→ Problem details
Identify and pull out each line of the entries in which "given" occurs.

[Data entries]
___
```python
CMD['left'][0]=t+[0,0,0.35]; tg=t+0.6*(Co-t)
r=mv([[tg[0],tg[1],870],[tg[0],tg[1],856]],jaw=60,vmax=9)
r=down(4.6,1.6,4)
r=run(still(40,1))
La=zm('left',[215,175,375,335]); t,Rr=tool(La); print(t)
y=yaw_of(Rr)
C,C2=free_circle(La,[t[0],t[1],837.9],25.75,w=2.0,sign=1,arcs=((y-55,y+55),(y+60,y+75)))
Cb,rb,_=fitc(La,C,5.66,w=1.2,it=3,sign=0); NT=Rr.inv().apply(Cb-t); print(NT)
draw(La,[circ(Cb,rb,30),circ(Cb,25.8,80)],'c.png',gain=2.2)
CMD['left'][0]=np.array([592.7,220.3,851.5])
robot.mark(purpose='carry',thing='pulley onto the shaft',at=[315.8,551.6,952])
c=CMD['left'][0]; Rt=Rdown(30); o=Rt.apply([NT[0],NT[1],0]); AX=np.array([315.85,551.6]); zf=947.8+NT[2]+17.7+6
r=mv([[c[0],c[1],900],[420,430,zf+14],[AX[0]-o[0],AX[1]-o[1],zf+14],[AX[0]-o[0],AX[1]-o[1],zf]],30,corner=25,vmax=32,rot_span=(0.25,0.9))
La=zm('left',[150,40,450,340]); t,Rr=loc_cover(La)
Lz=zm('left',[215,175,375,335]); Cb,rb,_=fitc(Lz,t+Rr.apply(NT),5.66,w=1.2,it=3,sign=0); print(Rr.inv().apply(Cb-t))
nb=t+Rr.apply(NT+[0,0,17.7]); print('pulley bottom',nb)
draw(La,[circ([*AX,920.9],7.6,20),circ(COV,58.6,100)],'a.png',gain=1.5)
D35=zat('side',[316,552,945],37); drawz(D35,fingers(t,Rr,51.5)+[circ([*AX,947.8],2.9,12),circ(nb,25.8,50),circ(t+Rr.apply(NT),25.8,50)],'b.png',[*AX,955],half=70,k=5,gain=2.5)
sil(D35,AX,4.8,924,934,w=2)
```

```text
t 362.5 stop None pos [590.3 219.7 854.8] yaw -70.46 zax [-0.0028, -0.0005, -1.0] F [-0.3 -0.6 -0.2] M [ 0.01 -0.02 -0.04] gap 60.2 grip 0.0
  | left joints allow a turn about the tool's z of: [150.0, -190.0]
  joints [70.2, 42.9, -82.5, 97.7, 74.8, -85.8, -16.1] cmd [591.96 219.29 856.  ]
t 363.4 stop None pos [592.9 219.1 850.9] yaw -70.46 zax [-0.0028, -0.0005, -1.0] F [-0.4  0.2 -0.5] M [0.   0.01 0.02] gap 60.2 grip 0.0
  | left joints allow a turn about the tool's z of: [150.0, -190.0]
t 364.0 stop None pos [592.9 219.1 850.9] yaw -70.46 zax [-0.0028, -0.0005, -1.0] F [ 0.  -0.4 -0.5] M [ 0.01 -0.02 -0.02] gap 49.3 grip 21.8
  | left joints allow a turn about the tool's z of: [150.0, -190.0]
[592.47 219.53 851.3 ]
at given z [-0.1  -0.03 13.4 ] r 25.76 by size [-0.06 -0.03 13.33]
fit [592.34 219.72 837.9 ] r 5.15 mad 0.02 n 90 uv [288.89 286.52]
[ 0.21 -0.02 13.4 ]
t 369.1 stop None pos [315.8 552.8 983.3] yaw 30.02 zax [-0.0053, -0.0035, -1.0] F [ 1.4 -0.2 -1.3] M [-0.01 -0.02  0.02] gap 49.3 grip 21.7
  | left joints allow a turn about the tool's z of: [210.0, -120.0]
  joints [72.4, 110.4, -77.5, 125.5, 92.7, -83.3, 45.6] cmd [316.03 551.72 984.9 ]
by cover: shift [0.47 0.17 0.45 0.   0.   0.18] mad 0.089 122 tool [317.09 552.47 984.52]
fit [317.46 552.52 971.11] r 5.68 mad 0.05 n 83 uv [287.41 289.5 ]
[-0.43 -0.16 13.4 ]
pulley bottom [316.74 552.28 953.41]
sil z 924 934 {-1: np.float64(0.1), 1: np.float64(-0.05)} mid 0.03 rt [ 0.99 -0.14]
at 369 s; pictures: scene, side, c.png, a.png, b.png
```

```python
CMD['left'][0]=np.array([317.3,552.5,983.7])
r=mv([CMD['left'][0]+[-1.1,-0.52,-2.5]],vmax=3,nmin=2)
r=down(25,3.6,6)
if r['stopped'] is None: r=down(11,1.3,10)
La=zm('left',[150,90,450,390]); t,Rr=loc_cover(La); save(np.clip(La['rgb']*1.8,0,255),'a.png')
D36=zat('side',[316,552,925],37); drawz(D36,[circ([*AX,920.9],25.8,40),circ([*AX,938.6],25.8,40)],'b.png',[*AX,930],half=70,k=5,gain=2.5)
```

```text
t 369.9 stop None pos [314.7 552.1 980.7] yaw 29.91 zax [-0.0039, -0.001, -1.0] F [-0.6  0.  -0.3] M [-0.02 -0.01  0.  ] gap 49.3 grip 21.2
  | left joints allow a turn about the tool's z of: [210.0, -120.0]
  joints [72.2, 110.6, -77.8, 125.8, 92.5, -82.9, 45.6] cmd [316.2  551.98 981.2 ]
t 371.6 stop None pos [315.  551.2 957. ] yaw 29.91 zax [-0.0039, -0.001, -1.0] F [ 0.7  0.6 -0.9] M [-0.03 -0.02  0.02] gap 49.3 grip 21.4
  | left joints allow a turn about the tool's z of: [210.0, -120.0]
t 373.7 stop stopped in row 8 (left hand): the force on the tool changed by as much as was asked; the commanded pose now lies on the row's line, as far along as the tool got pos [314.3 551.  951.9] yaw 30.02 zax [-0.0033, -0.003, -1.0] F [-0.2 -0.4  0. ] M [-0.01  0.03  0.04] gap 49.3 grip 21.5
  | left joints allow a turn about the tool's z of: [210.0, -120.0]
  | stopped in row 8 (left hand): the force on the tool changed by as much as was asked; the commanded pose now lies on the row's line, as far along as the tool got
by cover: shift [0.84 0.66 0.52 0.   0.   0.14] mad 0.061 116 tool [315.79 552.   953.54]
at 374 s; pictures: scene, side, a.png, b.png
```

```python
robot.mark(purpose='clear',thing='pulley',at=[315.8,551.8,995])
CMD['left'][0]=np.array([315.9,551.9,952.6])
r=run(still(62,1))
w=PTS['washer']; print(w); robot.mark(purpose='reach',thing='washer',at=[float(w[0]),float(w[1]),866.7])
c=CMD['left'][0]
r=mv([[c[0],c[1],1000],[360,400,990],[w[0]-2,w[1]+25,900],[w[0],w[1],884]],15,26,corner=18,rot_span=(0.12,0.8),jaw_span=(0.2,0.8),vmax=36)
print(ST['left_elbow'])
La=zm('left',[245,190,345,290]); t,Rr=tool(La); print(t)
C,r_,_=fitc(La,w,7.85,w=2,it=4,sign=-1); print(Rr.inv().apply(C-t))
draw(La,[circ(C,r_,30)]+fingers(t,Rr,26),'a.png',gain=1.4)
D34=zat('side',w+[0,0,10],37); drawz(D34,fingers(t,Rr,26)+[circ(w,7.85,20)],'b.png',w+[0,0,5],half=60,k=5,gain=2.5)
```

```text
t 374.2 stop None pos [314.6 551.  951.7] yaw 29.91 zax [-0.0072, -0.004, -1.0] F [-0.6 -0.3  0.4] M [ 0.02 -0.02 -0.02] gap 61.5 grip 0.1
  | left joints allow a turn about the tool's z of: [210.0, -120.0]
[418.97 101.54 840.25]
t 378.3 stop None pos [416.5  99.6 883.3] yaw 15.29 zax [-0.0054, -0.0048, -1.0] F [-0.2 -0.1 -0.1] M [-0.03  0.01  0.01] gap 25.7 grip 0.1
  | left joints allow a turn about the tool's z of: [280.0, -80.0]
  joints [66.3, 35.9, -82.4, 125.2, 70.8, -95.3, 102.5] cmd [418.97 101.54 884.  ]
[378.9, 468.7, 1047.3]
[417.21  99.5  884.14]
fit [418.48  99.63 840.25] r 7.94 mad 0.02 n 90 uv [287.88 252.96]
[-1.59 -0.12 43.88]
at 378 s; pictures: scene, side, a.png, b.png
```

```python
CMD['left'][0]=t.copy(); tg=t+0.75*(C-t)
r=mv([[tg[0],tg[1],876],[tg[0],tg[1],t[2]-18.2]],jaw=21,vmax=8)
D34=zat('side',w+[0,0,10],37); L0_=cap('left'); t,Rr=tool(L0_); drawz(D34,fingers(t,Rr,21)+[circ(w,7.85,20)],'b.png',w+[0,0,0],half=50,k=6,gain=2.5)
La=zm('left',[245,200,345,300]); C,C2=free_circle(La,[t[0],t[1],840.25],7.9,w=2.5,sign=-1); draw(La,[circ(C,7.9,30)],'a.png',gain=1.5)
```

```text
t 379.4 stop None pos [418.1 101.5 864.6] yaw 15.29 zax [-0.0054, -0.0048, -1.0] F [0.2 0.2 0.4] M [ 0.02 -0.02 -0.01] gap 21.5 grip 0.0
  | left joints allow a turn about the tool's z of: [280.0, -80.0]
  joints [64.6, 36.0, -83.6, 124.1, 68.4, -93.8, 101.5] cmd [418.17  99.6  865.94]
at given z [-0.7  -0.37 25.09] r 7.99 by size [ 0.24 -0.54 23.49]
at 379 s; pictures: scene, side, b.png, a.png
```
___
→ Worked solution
at given z [-0.1  -0.03 13.4 ] r 25.76 by size [-0.06 -0.03 13.33]
at given z [-0.7  -0.37 25.09] r 7.99 by size [ 0.24 -0.54 23.49]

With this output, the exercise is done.